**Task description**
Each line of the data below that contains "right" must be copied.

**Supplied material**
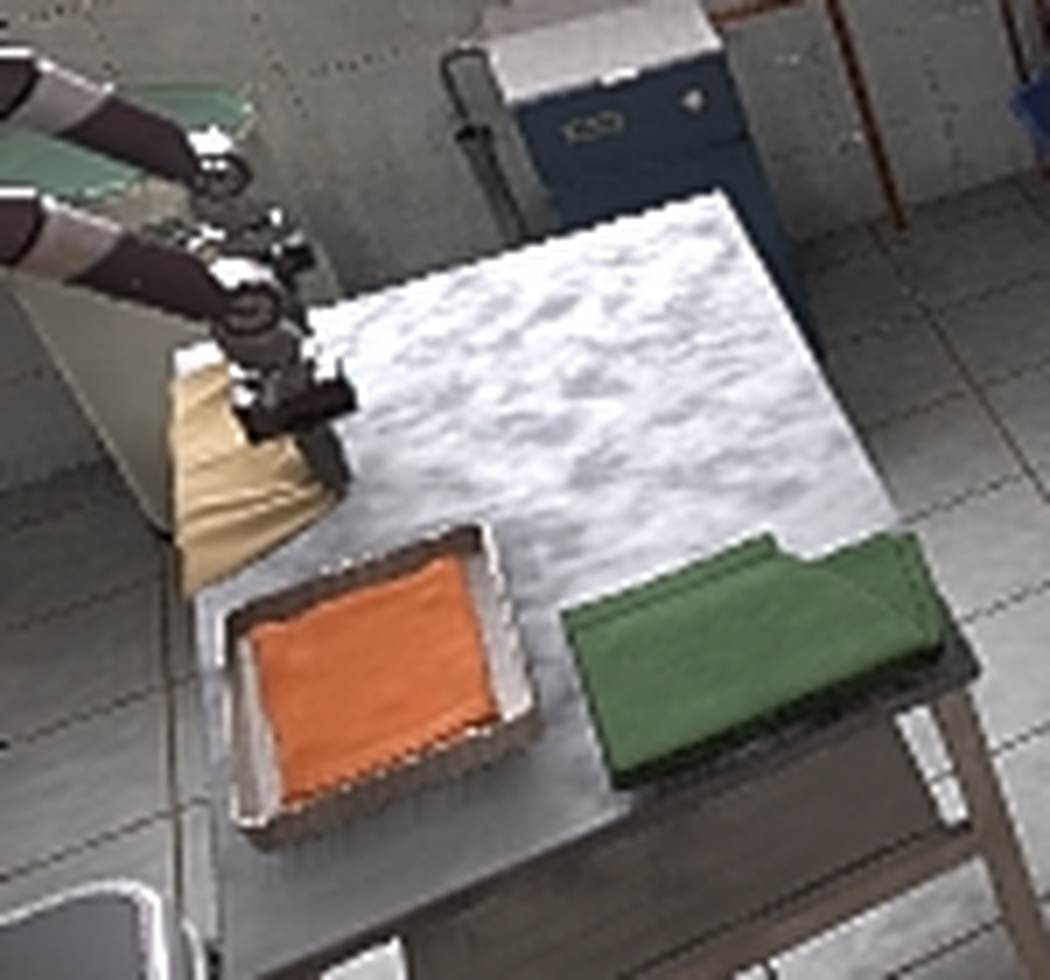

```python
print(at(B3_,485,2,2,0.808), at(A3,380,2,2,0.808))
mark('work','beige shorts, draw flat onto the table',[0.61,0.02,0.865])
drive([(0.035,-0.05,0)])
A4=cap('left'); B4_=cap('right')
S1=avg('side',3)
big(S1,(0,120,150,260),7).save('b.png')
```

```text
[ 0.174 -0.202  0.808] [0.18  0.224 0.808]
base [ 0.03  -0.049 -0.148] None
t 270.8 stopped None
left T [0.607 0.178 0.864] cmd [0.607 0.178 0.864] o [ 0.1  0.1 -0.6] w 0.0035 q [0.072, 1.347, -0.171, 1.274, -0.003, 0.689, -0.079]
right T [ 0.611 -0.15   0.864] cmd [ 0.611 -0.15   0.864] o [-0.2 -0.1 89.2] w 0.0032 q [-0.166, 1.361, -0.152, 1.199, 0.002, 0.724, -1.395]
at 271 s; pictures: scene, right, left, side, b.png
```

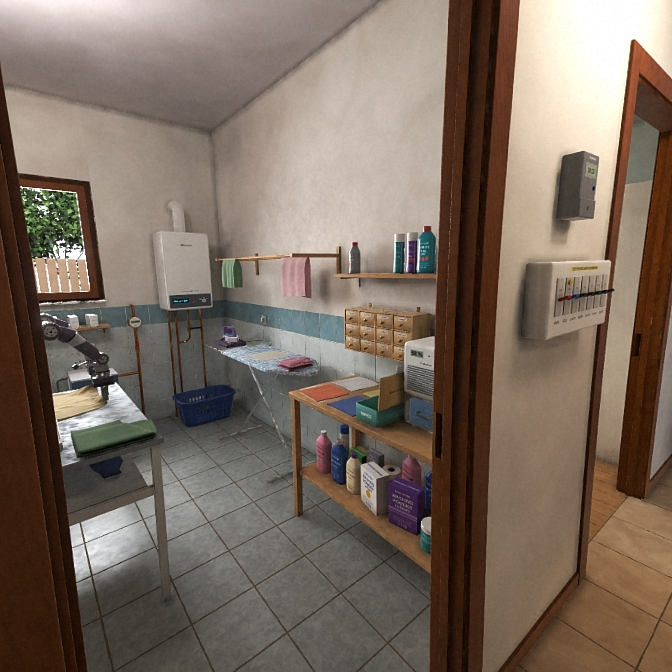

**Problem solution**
A4=cap('left'); B4_=cap('right')
right T [ 0.611 -0.15   0.864] cmd [ 0.611 -0.15   0.864] o [-0.2 -0.1 89.2] w 0.0032 q [-0.166, 1.361, -0.152, 1.199, 0.002, 0.724, -1.395]
at 271 s; pictures: scene, right, left, side, b.png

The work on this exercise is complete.